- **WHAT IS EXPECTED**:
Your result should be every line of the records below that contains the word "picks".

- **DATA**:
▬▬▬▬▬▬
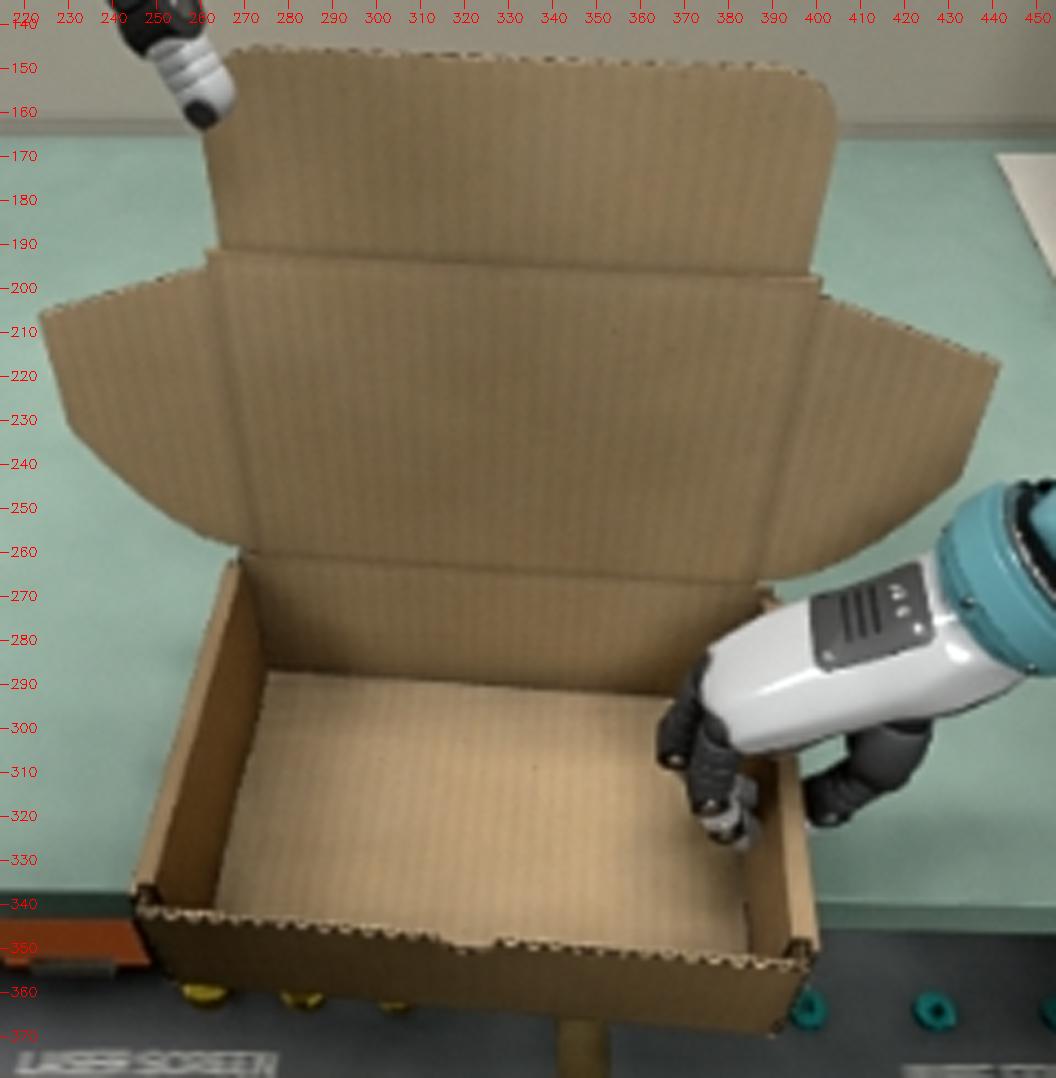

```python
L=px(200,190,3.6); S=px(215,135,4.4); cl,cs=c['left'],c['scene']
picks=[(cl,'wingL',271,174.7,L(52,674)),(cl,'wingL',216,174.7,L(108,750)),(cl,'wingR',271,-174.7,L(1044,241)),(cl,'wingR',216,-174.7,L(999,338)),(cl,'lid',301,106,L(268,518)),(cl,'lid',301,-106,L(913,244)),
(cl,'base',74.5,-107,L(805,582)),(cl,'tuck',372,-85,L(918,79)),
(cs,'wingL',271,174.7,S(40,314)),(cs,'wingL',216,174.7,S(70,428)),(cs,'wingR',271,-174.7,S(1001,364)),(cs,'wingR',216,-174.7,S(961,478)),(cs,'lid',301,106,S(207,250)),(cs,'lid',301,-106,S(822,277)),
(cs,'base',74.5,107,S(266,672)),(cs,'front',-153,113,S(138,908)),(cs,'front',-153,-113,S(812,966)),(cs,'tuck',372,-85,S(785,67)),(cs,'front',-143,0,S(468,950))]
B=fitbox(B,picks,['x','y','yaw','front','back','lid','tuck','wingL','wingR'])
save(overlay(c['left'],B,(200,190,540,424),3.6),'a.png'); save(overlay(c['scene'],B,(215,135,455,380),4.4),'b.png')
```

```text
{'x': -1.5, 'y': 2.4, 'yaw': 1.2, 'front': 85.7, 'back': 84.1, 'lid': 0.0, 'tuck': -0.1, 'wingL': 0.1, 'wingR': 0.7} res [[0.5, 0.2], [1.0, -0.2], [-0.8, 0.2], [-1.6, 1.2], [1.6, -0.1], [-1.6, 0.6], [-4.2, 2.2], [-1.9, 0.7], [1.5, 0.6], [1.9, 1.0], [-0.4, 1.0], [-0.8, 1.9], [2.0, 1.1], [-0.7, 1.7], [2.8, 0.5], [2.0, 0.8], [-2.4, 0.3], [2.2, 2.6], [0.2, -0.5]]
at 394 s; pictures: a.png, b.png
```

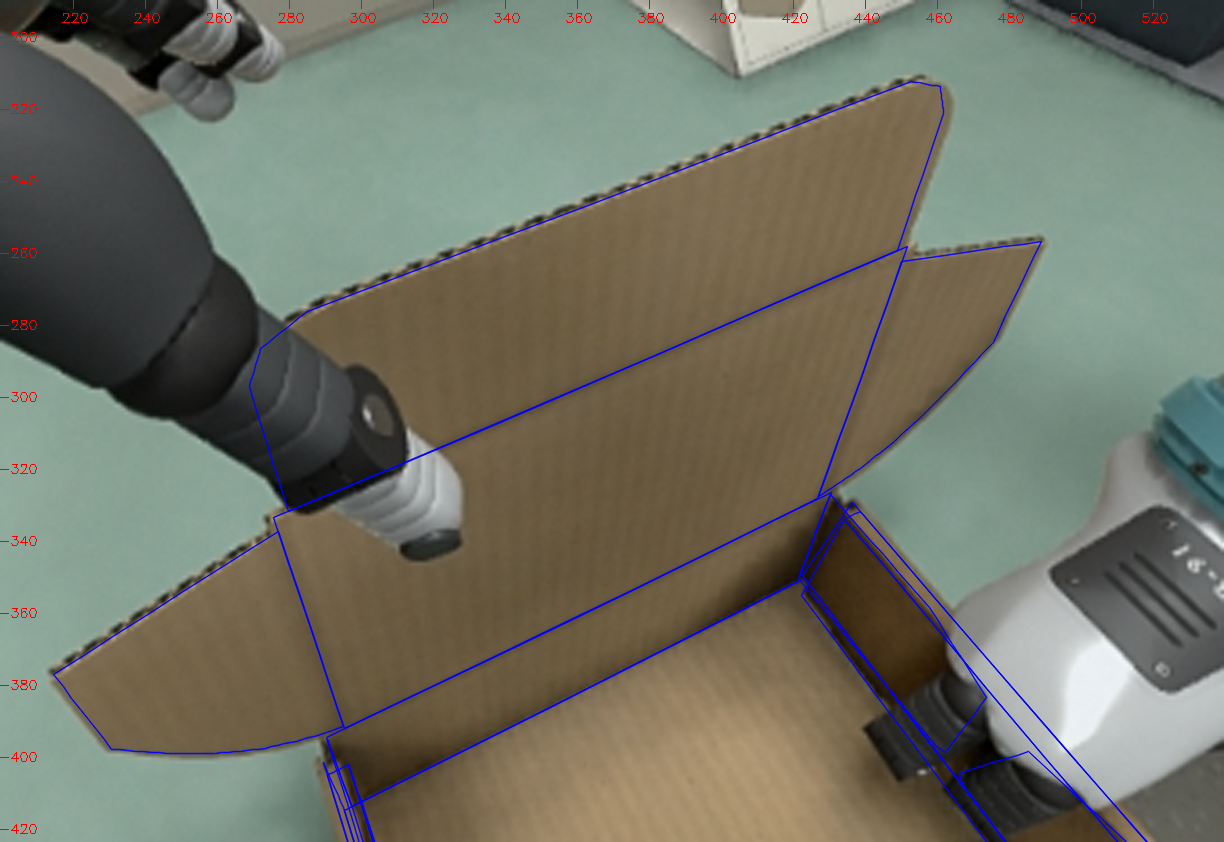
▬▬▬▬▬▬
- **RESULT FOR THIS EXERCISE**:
picks=[(cl,'wingL',271,174.7,L(52,674)),(cl,'wingL',216,174.7,L(108,750)),(cl,'wingR',271,-174.7,L(1044,241)),(cl,'wingR',216,-174.7,L(999,338)),(cl,'lid',301,106,L(268,518)),(cl,'lid',301,-106,L(913,244)),
B=fitbox(B,picks,['x','y','yaw','front','back','lid','tuck','wingL','wingR'])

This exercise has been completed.